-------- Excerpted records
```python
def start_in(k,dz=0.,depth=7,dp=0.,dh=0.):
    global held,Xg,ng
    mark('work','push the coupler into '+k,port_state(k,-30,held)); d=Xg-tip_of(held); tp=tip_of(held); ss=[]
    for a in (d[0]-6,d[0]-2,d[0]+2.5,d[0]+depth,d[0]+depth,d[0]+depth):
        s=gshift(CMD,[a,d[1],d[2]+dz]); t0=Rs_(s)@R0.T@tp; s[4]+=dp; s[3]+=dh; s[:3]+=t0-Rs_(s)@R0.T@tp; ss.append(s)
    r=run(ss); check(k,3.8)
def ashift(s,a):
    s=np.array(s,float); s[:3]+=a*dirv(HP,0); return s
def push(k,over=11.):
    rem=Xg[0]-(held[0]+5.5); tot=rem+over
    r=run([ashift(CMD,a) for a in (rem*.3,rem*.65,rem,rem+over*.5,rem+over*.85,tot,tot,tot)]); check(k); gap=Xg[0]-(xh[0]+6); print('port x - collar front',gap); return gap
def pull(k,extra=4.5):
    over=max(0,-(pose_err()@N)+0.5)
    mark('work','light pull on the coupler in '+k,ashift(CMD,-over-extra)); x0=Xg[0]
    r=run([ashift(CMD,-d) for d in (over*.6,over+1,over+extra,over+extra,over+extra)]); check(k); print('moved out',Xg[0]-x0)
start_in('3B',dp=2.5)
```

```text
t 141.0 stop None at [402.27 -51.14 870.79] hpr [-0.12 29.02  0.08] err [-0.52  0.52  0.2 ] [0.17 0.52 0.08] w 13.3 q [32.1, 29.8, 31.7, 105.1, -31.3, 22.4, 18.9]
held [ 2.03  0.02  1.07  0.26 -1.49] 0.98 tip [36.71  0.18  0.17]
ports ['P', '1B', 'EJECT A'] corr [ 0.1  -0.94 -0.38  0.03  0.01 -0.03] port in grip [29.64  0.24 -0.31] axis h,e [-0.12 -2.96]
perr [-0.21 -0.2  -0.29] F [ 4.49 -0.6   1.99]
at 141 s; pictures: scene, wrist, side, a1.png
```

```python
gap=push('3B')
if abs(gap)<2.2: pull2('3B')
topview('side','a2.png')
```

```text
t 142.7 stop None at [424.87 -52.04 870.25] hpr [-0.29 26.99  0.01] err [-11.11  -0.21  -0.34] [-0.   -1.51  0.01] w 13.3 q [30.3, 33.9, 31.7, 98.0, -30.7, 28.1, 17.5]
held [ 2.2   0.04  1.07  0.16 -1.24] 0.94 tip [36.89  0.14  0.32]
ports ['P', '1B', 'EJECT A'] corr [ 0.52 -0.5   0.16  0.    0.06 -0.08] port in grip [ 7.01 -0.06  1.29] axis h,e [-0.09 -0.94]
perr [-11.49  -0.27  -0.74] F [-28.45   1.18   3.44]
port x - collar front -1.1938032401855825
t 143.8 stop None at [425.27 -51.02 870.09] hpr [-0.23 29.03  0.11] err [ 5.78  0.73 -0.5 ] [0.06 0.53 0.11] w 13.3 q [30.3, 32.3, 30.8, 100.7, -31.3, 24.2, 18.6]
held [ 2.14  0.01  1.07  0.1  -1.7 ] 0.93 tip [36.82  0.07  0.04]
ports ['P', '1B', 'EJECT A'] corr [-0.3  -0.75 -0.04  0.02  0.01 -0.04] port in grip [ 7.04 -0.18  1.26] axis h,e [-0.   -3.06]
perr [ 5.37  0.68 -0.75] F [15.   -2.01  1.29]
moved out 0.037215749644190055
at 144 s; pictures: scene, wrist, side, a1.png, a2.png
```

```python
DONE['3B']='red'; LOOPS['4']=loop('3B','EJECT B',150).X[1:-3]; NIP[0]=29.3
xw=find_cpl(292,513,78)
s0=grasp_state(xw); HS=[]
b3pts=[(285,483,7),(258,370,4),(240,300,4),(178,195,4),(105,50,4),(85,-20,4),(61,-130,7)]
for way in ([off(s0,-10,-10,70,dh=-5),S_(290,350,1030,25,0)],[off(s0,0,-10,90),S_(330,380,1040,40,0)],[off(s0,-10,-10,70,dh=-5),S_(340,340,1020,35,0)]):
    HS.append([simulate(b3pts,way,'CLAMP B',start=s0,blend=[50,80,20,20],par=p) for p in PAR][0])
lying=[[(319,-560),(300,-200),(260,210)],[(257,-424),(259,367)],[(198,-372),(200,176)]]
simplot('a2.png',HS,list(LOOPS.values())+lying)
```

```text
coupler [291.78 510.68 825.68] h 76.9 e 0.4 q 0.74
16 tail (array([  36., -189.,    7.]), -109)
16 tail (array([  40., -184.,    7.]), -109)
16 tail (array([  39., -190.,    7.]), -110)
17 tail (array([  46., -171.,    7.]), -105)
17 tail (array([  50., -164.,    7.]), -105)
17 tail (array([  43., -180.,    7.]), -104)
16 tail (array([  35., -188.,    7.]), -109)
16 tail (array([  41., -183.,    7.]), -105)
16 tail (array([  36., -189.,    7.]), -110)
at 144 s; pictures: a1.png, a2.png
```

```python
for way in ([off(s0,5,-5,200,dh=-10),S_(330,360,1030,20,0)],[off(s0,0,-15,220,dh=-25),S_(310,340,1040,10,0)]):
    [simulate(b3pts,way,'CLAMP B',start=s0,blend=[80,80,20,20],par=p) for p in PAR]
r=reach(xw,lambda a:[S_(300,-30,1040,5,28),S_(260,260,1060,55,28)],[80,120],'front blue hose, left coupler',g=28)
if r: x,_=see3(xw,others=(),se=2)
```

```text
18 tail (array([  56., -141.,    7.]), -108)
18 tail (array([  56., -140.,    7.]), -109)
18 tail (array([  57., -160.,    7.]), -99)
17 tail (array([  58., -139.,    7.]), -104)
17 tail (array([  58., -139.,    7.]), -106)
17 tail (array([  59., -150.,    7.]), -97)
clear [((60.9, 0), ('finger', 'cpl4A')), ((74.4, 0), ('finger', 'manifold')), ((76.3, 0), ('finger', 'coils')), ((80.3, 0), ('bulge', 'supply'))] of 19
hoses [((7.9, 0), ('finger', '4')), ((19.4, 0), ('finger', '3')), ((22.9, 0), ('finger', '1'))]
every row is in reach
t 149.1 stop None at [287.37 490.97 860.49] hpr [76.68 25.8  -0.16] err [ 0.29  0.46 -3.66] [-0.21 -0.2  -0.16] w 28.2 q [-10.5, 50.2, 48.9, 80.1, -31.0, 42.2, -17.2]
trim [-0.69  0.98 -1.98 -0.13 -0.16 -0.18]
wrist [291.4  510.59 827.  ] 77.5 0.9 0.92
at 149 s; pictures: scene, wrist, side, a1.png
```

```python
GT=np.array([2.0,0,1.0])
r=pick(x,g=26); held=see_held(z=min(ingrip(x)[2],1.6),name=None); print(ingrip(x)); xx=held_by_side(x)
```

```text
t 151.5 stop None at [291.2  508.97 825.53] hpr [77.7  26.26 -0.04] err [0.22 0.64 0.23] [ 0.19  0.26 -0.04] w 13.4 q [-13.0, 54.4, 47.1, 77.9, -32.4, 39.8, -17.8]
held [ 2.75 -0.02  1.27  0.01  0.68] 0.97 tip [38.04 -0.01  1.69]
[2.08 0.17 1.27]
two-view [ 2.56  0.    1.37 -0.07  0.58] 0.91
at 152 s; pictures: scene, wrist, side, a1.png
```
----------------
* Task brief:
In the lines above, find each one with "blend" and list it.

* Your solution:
    HS.append([simulate(b3pts,way,'CLAMP B',start=s0,blend=[50,80,20,20],par=p) for p in PAR][0])
    [simulate(b3pts,way,'CLAMP B',start=s0,blend=[80,80,20,20],par=p) for p in PAR]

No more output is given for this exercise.